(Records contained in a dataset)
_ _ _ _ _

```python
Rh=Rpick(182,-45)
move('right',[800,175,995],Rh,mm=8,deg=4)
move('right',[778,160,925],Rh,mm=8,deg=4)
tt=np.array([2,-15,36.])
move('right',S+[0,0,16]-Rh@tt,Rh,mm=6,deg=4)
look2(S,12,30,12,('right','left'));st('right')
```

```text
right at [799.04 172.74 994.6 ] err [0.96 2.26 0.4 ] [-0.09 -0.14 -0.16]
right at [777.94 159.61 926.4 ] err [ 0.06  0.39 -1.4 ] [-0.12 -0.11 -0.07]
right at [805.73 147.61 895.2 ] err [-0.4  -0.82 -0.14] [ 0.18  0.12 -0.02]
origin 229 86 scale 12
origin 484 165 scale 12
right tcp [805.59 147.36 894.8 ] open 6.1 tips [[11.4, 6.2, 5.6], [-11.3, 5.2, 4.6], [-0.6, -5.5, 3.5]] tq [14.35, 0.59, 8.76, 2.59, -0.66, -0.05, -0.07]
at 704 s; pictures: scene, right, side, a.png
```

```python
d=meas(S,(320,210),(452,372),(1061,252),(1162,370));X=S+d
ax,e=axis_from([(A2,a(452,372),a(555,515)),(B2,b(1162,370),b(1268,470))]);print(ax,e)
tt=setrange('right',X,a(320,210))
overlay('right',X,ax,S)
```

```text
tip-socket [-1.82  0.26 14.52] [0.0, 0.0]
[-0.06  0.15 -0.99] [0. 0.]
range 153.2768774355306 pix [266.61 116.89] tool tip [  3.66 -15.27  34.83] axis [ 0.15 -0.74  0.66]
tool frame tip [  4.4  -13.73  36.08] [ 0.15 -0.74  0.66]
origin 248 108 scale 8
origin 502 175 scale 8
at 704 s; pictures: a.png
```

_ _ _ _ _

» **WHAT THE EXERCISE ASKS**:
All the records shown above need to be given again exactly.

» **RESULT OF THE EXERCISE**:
```python
Rh=Rpick(182,-45)
move('right',[800,175,995],Rh,mm=8,deg=4)
move('right',[778,160,925],Rh,mm=8,deg=4)
tt=np.array([2,-15,36.])
move('right',S+[0,0,16]-Rh@tt,Rh,mm=6,deg=4)
look2(S,12,30,12,('right','left'));st('right')
```

```text
right at [799.04 172.74 994.6 ] err [0.96 2.26 0.4 ] [-0.09 -0.14 -0.16]
right at [777.94 159.61 926.4 ] err [ 0.06  0.39 -1.4 ] [-0.12 -0.11 -0.07]
right at [805.73 147.61 895.2 ] err [-0.4  -0.82 -0.14] [ 0.18  0.12 -0.02]
origin 229 86 scale 12
origin 484 165 scale 12
right tcp [805.59 147.36 894.8 ] open 6.1 tips [[11.4, 6.2, 5.6], [-11.3, 5.2, 4.6], [-0.6, -5.5, 3.5]] tq [14.35, 0.59, 8.76, 2.59, -0.66, -0.05, -0.07]
at 704 s; pictures: scene, right, side, a.png
```

```python
d=meas(S,(320,210),(452,372),(1061,252),(1162,370));X=S+d
ax,e=axis_from([(A2,a(452,372),a(555,515)),(B2,b(1162,370),b(1268,470))]);print(ax,e)
tt=setrange('right',X,a(320,210))
overlay('right',X,ax,S)
```

```text
tip-socket [-1.82  0.26 14.52] [0.0, 0.0]
[-0.06  0.15 -0.99] [0. 0.]
range 153.2768774355306 pix [266.61 116.89] tool tip [  3.66 -15.27  34.83] axis [ 0.15 -0.74  0.66]
tool frame tip [  4.4  -13.73  36.08] [ 0.15 -0.74  0.66]
origin 248 108 scale 8
origin 502 175 scale 8
at 704 s; pictures: a.png
```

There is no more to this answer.